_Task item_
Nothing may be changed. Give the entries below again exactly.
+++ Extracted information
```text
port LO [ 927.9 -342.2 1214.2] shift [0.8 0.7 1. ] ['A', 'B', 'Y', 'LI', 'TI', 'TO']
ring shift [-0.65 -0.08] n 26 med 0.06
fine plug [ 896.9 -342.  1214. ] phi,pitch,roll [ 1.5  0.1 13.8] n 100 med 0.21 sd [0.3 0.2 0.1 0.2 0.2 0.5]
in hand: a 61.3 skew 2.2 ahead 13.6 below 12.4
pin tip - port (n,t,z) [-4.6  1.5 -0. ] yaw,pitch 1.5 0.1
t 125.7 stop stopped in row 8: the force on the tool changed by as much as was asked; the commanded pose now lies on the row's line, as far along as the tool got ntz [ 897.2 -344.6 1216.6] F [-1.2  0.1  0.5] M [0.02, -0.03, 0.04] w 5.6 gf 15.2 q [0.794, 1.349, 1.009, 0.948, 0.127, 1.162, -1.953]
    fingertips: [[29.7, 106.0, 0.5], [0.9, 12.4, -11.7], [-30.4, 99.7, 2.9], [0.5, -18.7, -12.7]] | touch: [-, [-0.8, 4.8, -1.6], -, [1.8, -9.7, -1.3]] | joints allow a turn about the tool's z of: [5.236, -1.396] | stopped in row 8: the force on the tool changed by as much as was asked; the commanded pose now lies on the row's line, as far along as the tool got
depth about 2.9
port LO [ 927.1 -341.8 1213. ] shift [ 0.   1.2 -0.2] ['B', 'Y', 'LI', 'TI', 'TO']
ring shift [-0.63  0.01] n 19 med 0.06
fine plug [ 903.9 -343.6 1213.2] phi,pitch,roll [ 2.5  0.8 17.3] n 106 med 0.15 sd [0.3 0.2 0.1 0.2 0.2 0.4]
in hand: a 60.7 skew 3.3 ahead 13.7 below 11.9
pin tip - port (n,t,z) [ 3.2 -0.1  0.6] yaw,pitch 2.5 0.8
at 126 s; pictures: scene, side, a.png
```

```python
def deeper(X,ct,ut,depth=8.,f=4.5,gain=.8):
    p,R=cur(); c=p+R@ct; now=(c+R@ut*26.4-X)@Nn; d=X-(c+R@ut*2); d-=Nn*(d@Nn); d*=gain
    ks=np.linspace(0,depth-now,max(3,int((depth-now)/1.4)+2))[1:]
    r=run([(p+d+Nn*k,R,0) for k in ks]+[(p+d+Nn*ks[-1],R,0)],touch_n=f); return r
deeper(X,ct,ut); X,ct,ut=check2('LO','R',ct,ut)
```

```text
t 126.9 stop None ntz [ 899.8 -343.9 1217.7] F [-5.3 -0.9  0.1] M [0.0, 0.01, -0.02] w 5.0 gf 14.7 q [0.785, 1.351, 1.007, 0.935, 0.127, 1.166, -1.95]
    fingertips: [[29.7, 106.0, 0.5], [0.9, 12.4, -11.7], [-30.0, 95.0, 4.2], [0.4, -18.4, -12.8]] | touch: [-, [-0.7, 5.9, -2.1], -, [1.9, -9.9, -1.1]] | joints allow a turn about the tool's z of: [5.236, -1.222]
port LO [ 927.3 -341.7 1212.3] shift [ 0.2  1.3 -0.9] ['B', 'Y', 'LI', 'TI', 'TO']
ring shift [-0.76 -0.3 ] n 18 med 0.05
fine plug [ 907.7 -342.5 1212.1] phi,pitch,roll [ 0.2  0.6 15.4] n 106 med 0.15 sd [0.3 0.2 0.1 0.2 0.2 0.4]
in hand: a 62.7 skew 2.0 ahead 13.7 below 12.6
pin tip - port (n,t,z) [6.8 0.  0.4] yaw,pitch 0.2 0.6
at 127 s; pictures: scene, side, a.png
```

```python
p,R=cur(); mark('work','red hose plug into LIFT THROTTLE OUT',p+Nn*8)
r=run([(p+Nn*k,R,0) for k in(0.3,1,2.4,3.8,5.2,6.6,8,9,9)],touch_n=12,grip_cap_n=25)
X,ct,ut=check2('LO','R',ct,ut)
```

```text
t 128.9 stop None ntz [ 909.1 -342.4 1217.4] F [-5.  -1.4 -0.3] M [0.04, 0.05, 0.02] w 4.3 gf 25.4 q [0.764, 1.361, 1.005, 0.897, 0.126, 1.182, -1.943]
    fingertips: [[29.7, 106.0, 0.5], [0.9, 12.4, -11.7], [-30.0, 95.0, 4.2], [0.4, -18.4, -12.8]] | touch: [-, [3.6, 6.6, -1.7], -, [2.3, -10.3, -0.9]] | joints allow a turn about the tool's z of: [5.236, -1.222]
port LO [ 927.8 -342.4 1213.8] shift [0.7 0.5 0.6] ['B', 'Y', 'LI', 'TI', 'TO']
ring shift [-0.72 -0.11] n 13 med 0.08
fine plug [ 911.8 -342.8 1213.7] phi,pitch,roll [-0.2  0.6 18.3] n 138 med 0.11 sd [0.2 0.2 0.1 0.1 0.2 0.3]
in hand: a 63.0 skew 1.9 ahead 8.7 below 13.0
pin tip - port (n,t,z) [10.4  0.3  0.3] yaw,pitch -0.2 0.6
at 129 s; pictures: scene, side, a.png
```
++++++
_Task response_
```text
port LO [ 927.9 -342.2 1214.2] shift [0.8 0.7 1. ] ['A', 'B', 'Y', 'LI', 'TI', 'TO']
ring shift [-0.65 -0.08] n 26 med 0.06
fine plug [ 896.9 -342.  1214. ] phi,pitch,roll [ 1.5  0.1 13.8] n 100 med 0.21 sd [0.3 0.2 0.1 0.2 0.2 0.5]
in hand: a 61.3 skew 2.2 ahead 13.6 below 12.4
pin tip - port (n,t,z) [-4.6  1.5 -0. ] yaw,pitch 1.5 0.1
t 125.7 stop stopped in row 8: the force on the tool changed by as much as was asked; the commanded pose now lies on the row's line, as far along as the tool got ntz [ 897.2 -344.6 1216.6] F [-1.2  0.1  0.5] M [0.02, -0.03, 0.04] w 5.6 gf 15.2 q [0.794, 1.349, 1.009, 0.948, 0.127, 1.162, -1.953]
    fingertips: [[29.7, 106.0, 0.5], [0.9, 12.4, -11.7], [-30.4, 99.7, 2.9], [0.5, -18.7, -12.7]] | touch: [-, [-0.8, 4.8, -1.6], -, [1.8, -9.7, -1.3]] | joints allow a turn about the tool's z of: [5.236, -1.396] | stopped in row 8: the force on the tool changed by as much as was asked; the commanded pose now lies on the row's line, as far along as the tool got
depth about 2.9
port LO [ 927.1 -341.8 1213. ] shift [ 0.   1.2 -0.2] ['B', 'Y', 'LI', 'TI', 'TO']
ring shift [-0.63  0.01] n 19 med 0.06
fine plug [ 903.9 -343.6 1213.2] phi,pitch,roll [ 2.5  0.8 17.3] n 106 med 0.15 sd [0.3 0.2 0.1 0.2 0.2 0.4]
in hand: a 60.7 skew 3.3 ahead 13.7 below 11.9
pin tip - port (n,t,z) [ 3.2 -0.1  0.6] yaw,pitch 2.5 0.8
at 126 s; pictures: scene, side, a.png
```

```python
def deeper(X,ct,ut,depth=8.,f=4.5,gain=.8):
    p,R=cur(); c=p+R@ct; now=(c+R@ut*26.4-X)@Nn; d=X-(c+R@ut*2); d-=Nn*(d@Nn); d*=gain
    ks=np.linspace(0,depth-now,max(3,int((depth-now)/1.4)+2))[1:]
    r=run([(p+d+Nn*k,R,0) for k in ks]+[(p+d+Nn*ks[-1],R,0)],touch_n=f); return r
deeper(X,ct,ut); X,ct,ut=check2('LO','R',ct,ut)
```

```text
t 126.9 stop None ntz [ 899.8 -343.9 1217.7] F [-5.3 -0.9  0.1] M [0.0, 0.01, -0.02] w 5.0 gf 14.7 q [0.785, 1.351, 1.007, 0.935, 0.127, 1.166, -1.95]
    fingertips: [[29.7, 106.0, 0.5], [0.9, 12.4, -11.7], [-30.0, 95.0, 4.2], [0.4, -18.4, -12.8]] | touch: [-, [-0.7, 5.9, -2.1], -, [1.9, -9.9, -1.1]] | joints allow a turn about the tool's z of: [5.236, -1.222]
port LO [ 927.3 -341.7 1212.3] shift [ 0.2  1.3 -0.9] ['B', 'Y', 'LI', 'TI', 'TO']
ring shift [-0.76 -0.3 ] n 18 med 0.05
fine plug [ 907.7 -342.5 1212.1] phi,pitch,roll [ 0.2  0.6 15.4] n 106 med 0.15 sd [0.3 0.2 0.1 0.2 0.2 0.4]
in hand: a 62.7 skew 2.0 ahead 13.7 below 12.6
pin tip - port (n,t,z) [6.8 0.  0.4] yaw,pitch 0.2 0.6
at 127 s; pictures: scene, side, a.png
```

```python
p,R=cur(); mark('work','red hose plug into LIFT THROTTLE OUT',p+Nn*8)
r=run([(p+Nn*k,R,0) for k in(0.3,1,2.4,3.8,5.2,6.6,8,9,9)],touch_n=12,grip_cap_n=25)
X,ct,ut=check2('LO','R',ct,ut)
```

```text
t 128.9 stop None ntz [ 909.1 -342.4 1217.4] F [-5.  -1.4 -0.3] M [0.04, 0.05, 0.02] w 4.3 gf 25.4 q [0.764, 1.361, 1.005, 0.897, 0.126, 1.182, -1.943]
    fingertips: [[29.7, 106.0, 0.5], [0.9, 12.4, -11.7], [-30.0, 95.0, 4.2], [0.4, -18.4, -12.8]] | touch: [-, [3.6, 6.6, -1.7], -, [2.3, -10.3, -0.9]] | joints allow a turn about the tool's z of: [5.236, -1.222]
port LO [ 927.8 -342.4 1213.8] shift [0.7 0.5 0.6] ['B', 'Y', 'LI', 'TI', 'TO']
ring shift [-0.72 -0.11] n 13 med 0.08
fine plug [ 911.8 -342.8 1213.7] phi,pitch,roll [-0.2  0.6 18.3] n 138 med 0.11 sd [0.2 0.2 0.1 0.1 0.2 0.3]
in hand: a 63.0 skew 1.9 ahead 8.7 below 13.0
pin tip - port (n,t,z) [10.4  0.3  0.3] yaw,pitch -0.2 0.6
at 129 s; pictures: scene, side, a.png
```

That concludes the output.